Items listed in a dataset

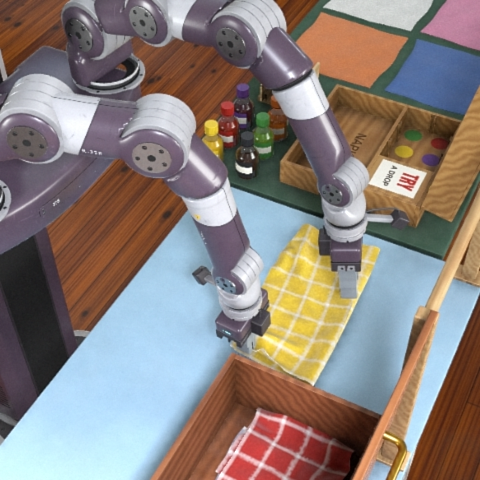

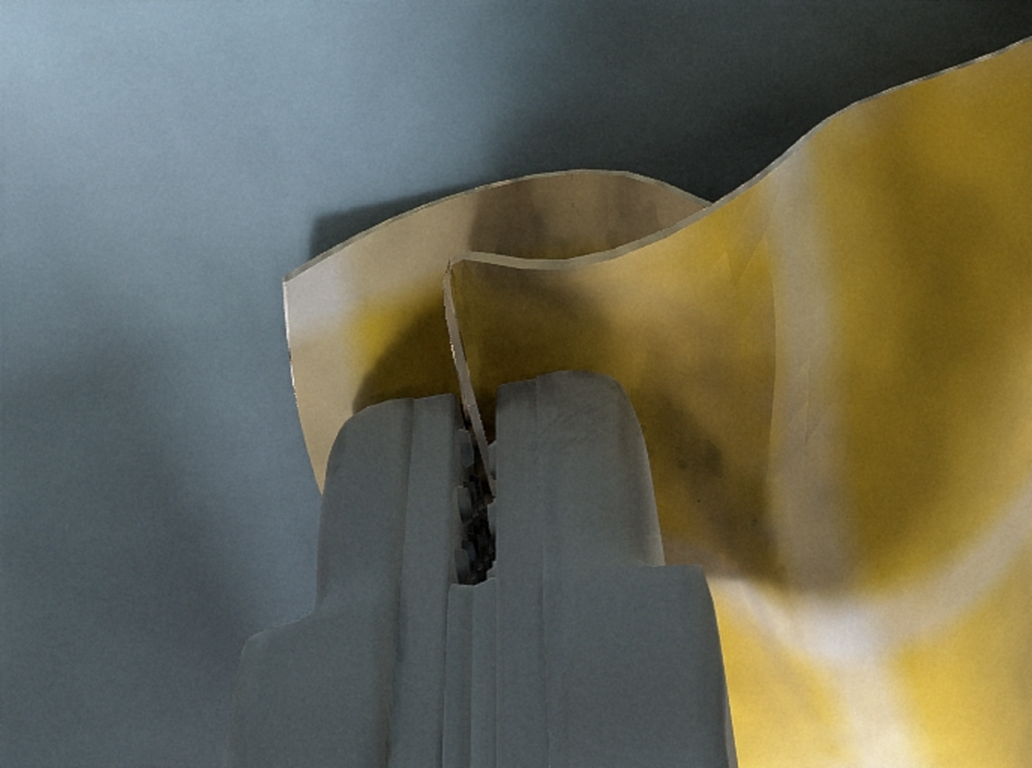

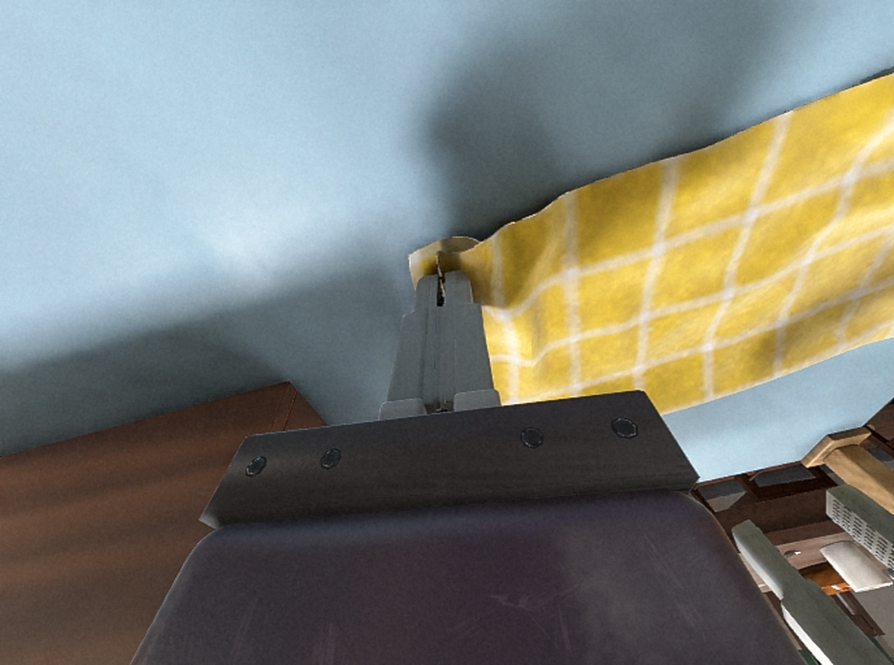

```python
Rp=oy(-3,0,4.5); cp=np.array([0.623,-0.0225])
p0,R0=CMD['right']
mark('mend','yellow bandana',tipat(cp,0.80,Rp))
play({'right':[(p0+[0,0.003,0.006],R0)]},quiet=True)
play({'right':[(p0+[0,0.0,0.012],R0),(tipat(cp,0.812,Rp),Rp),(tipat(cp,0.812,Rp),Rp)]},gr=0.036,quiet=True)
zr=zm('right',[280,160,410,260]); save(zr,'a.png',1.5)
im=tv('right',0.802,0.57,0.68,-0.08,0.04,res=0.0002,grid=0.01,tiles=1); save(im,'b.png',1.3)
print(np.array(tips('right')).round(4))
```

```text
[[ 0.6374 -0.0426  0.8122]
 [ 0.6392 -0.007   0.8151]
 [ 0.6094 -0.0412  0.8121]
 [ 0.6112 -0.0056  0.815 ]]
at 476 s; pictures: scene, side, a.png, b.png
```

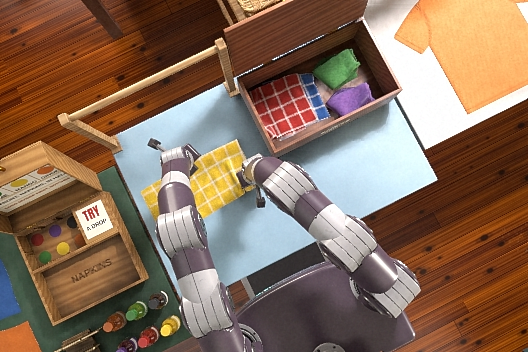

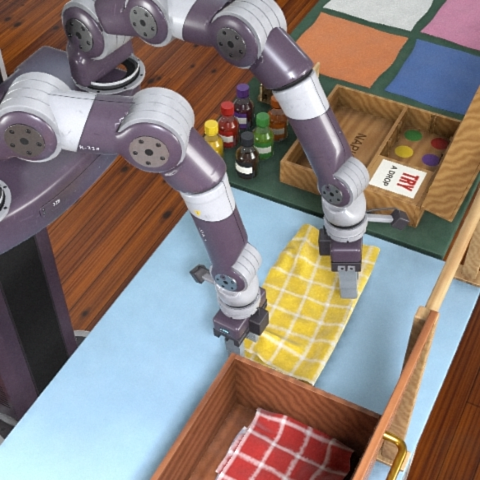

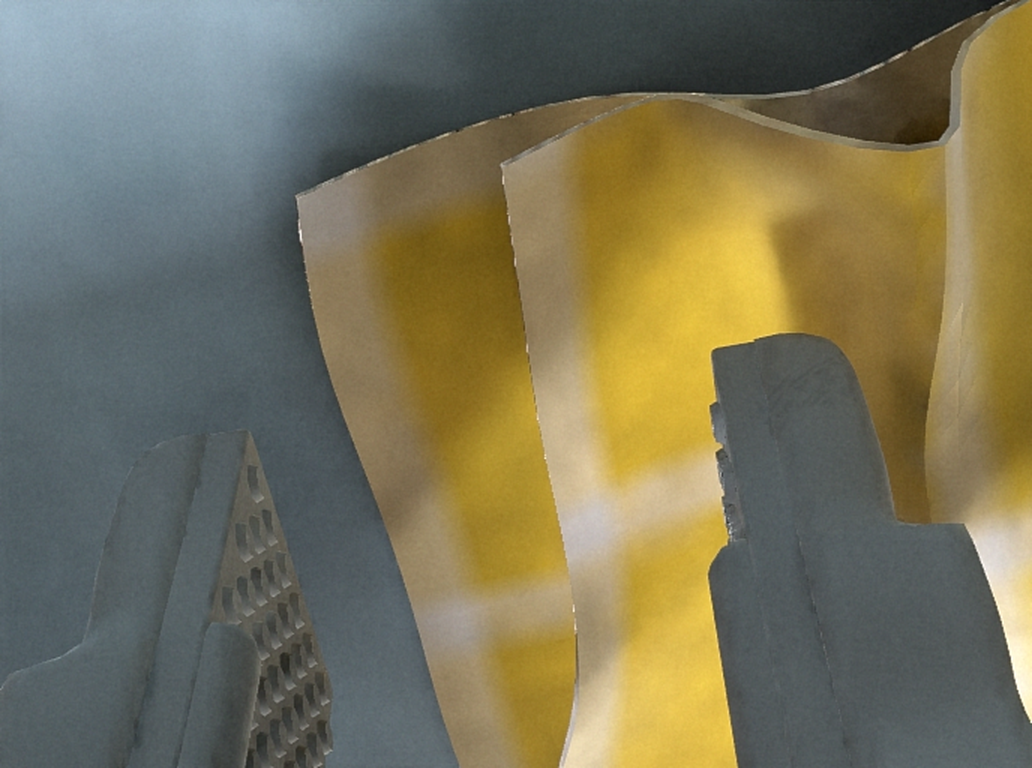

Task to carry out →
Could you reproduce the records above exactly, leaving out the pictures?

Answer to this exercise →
```python
Rp=oy(-3,0,4.5); cp=np.array([0.623,-0.0225])
p0,R0=CMD['right']
mark('mend','yellow bandana',tipat(cp,0.80,Rp))
play({'right':[(p0+[0,0.003,0.006],R0)]},quiet=True)
play({'right':[(p0+[0,0.0,0.012],R0),(tipat(cp,0.812,Rp),Rp),(tipat(cp,0.812,Rp),Rp)]},gr=0.036,quiet=True)
zr=zm('right',[280,160,410,260]); save(zr,'a.png',1.5)
im=tv('right',0.802,0.57,0.68,-0.08,0.04,res=0.0002,grid=0.01,tiles=1); save(im,'b.png',1.3)
print(np.array(tips('right')).round(4))
```

```text
[[ 0.6374 -0.0426  0.8122]
 [ 0.6392 -0.007   0.8151]
 [ 0.6094 -0.0412  0.8121]
 [ 0.6112 -0.0056  0.815 ]]
at 476 s; pictures: scene, side, a.png, b.png
```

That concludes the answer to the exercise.